Дуняша росла доброй помощницей. Едва перестали выворачиваться из ручонок тяпка и грабельки, копошилась возле картофельных рядков и морковных грядок. Совсем крошечных, зато выделенных в полную ее собственность.
Отца тем временем распределили в Чебоксары инженером холодильных машин на мясокомбинат. Дали комнату в коммунальной квартире, куда он наконец перевез заждавшуюся семью. Жену устроил разнорабочей на своем холодильнике, дочку записал в третий класс ближней средней школы.
Училась девочка и в городской школе неплохо, зато после занятий маялась от скуки в крохотной десятиметровке, тосковала по дедовской просторной избе. А выйдя в пыльный дворик с двумя чахлыми кустами сирени, с грустью вспоминала свой ухоженный огород.
Может, с досады и стала она водить дружбу с мальчишками, даже стриглась коротко, как они, не захотела возиться с косичками. Вместо кукол играла в лапту и свайку.
Ей исполнилось двенадцать, когда, поссорясь с начальством, уволился с работы и завербовался на Север отец. О чем они договаривались с матерью, Дуня не знала, только все ждала, когда позовет их отец к себе в далекий Хибиногорск. Каждый день встречала у ворот почтальоншу. Но писем все не было, а через год мать стала получать на нее алименты. Дочери сказала, что дала от у развод, потому что у него есть другая женщина.
— Мама, давай откажемся от его денег, — уговаривала не раз Дуня. — Пусть они подавятся ими!
— Не свести нам концы с концами на свей достатки, — скорбно качала головой рано поседевшая женщина.
— Давай вернемся в деревню.
— Кончишь школу, тогда и решим, как дальше жить…
За десятилетку Дуня Гультяева получила аттестат с отличием, но поступила не в институт, а на годичные курсы механиков машинно-тракторных станций.
Только поработать на колхозной пашне ей так и не удалось.
В августе сорок первого года она уже училась на других курсах — подготовки плавсостава Верхне-Волжского речного пароходства. Девушек и женщин, добровольно приехавших сюда, называли декретками — по имени парохода «Декрет», инициатора призыва женщин на суда. Так когда-то девчат, переселившихся на Дальний Восток, уважительно именовали хетагуровками.
Группа машинистов, в которую ее зачислили, с первых же дней признала авторитет Гультяевой.

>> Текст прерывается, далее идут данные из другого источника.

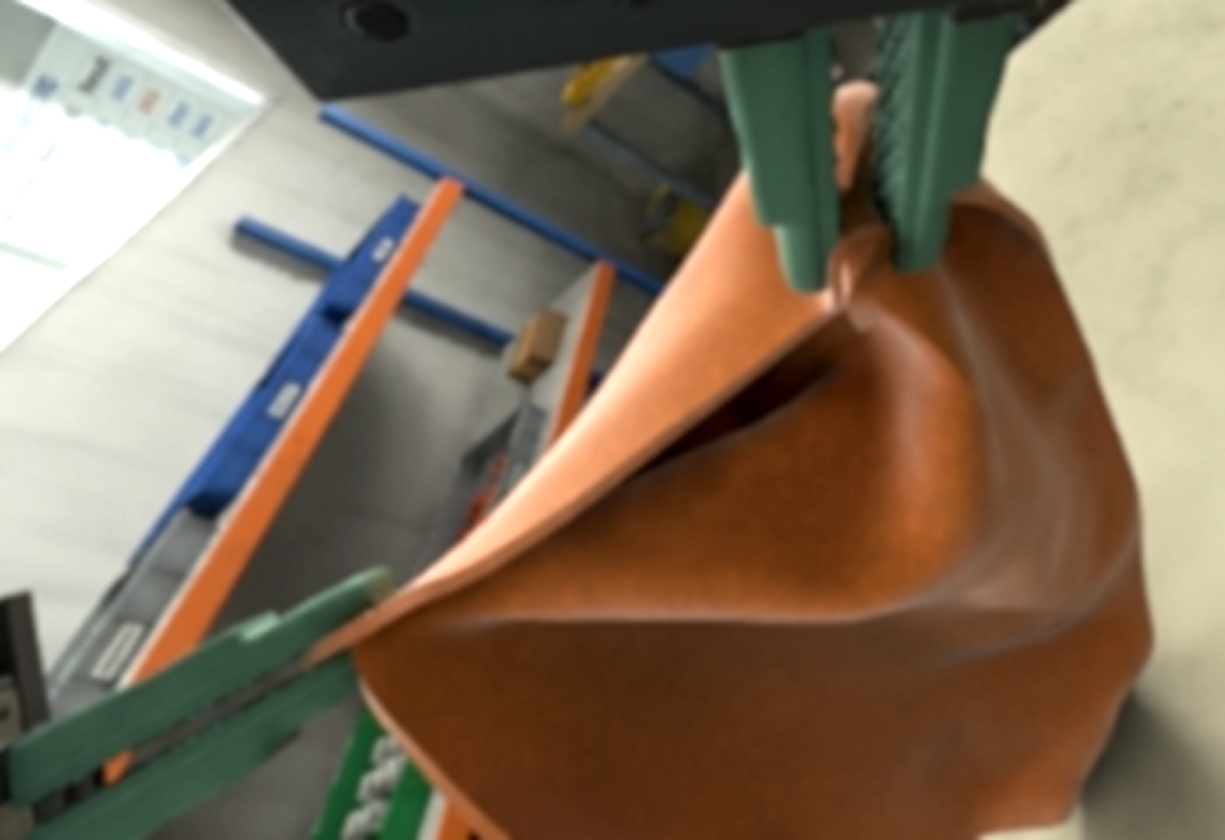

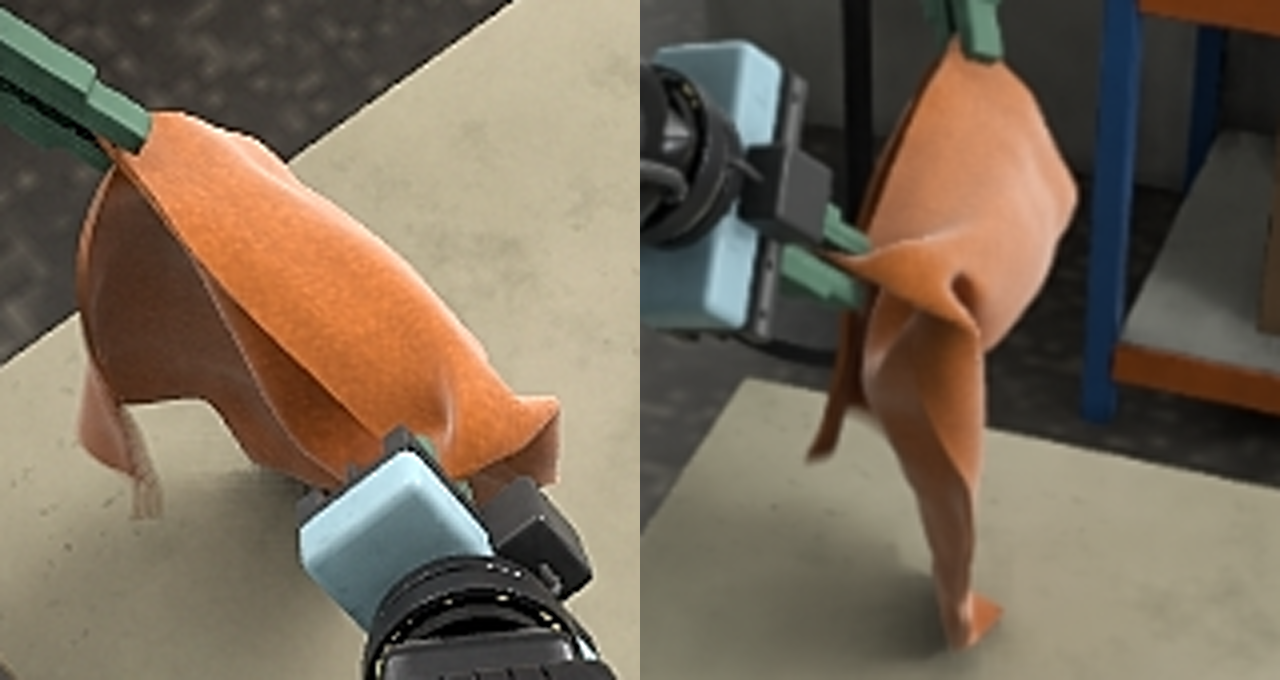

Она лучше всех знала технику, помогала другим разбираться в схемах паровых машин и дизельных двигателей, наводила чистоту и порядок в общежитии.
Секретарем комсомольского бюро и здесь ее избрали единодушно.
Некоторые после пожалели о своем выборе.
— Товарищи, в нашем порту затор с грузами, — сказала Дуня на одном из первых собраний. — Предлагаю организовать комсомольско-молодежные бригады и вечерами, после учебы, часа по два-три потрудиться на причалах. Часть заработанных денег — в фонд обороны! Я, например, буду отдавать все.
— У нас же по восемь часов в день предметных, а потом еще самостоятельные занятия, — возразила комсомолка Рухлова из группы штурвальных, — Лично я домой прихожу как выжатый лимон. Веника в руки не могу взять.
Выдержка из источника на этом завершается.